New Zealand-Australian reality competition television series

Drag Race Down Under is a New Zealand-Australian reality competition television series based on the American series RuPaul's Drag Race and part of the Drag Race franchise. Produced by World of Wonder and Warner Bros. International Television Production New Zealand, the series documents Michelle Visage and a panel of judges' search for "Down Under's next drag superstar" amongst each season's cast of Australian and New Zealand drag queens. The series airs on Stan in Australia and WOW Presents Plus in the rest of the world. It previously aired on TVNZ 2 and TVNZ+ in New Zealand, and also airs on BBC Three and BBC iPlayer in the United Kingdom and Crave in Canada

Premiering as RuPaul's Drag Race Down Under in 2021, it was the sixth international adaptation of RuPaul's Drag Race and its third English-language iteration following RuPaul's Drag Race UK and Canada's Drag Race. Originally featuring RuPaul as host, the series was renamed Drag Race Down Under from the fourth season to reflect his departure. A spin-off series, Drag Race Down Under vs. the World, premiered in 2026.

== History ==
Talks for an Australian version of Drag Race had been underway since at least August 2019 when local rights to the franchise were originally acquired by ITV Studios Australia. The series, dubbed "Drag Race Australia" in reporting, was planned to premiere in 2020, though at the time of the announcement no broadcast partners, judges or cast had been confirmed. A production by ITV Studios Australia never eventuated.

On 18 January 2021, RuPaul's Drag Race Down Under was formally announced as a World of Wonder production in collaboration with Warner Bros. International Television Production New Zealand, commissioned by Stan and TVNZ. RuPaul was confirmed to host, with Michelle Visage and Rhys Nicholson joining as regular judges. Production began in Auckland, New Zealand that week.

It was reported that production was originally slated to occur in Sydney, Australia, but moved due to Sydney's recent COVID-19 outbreak and travel restrictions within Australia.
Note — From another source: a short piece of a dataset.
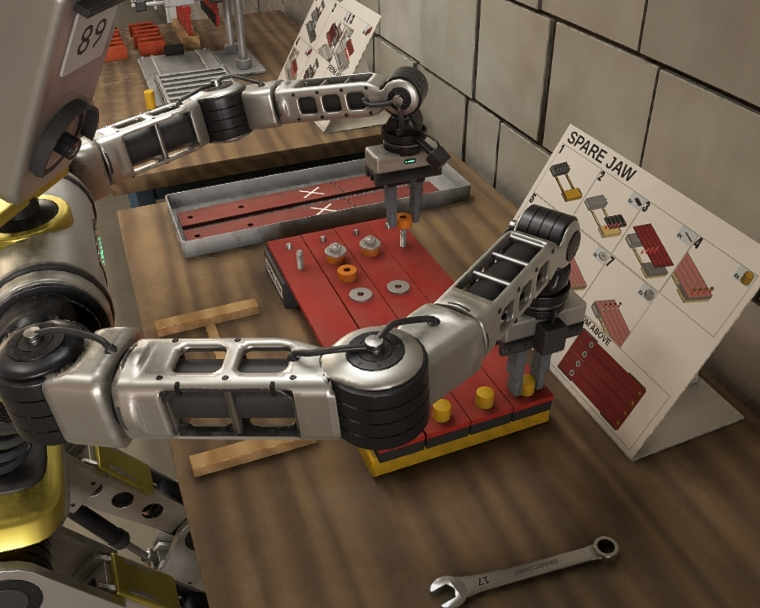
The issue reached the floor of the Parliament of New South Wales when state politician Rose Jackson spoke in February 2021 on the missed opportunities for the local economy by the production leaving Australia, saying it was "sickening – and not in a good way".

RuPaul's Drag Race Down Under premiered on 1 May 2021. The winner of the first season was Auckland drag performer Kita Mean.

In its first three seasons, RuPaul played several roles on the show including host, mentor, and head judge for the series in a similar fashion to RuPaul's Drag Race UK. On 11 March 2024, World of Wonder announced that RuPaul had stepped down as host and judge of the show, but would remain on as executive producer. Michelle Visage took over as host and main judge from the fourth season, which premiered on 1 November 2024. Because of RuPaul’s exit as host and judge, the series was renamed Drag Race Down Under, similar to other Drag Race franchises where RuPaul is not the main host and judge.

==Format==
Like the American version, the host has several roles within the show, including coach and judge to the contestants. The host introduces celebrity guests, announces the challenges the queens will take part in each week, and reveals who will be leaving the competition. In their role as a coach, the host offers guidance to the contestants through each challenge, and as a judge they critique the queens on their overall performance of the challenge. The show uses progressive elimination to reduce the number of drag queens in the competition from an initial field of contestants down to a final group. Each episode follows a format consisting of a mini challenge, a maxi challenge, a runway walk (where the contestants model fashion on a runway, usually with a theme based on the main challenge), the judging panel, a lip sync battle, and the elimination of a contestant.

===Mini challenges===
In mini challenges, each contestant is asked to perform a different task with varying requirements and time limitations. Certain mini challenges are repeated from series to series, or repeated from the original American season, for example, a photo shoot with a twist such as being doused with water while in full drag, having a high-powered fan turned on during the shoot, or being photographed while jumping on a trampoline. One recurring mini challenge is dedicated to "reading", a drag term for making insulting observations about one's peers for comedic effect, inspired by Paris Is Burning. The winner of a mini challenge is sometimes rewarded with an advantage in the main challenge. Though most episodes have a mini challenge, some episodes do not.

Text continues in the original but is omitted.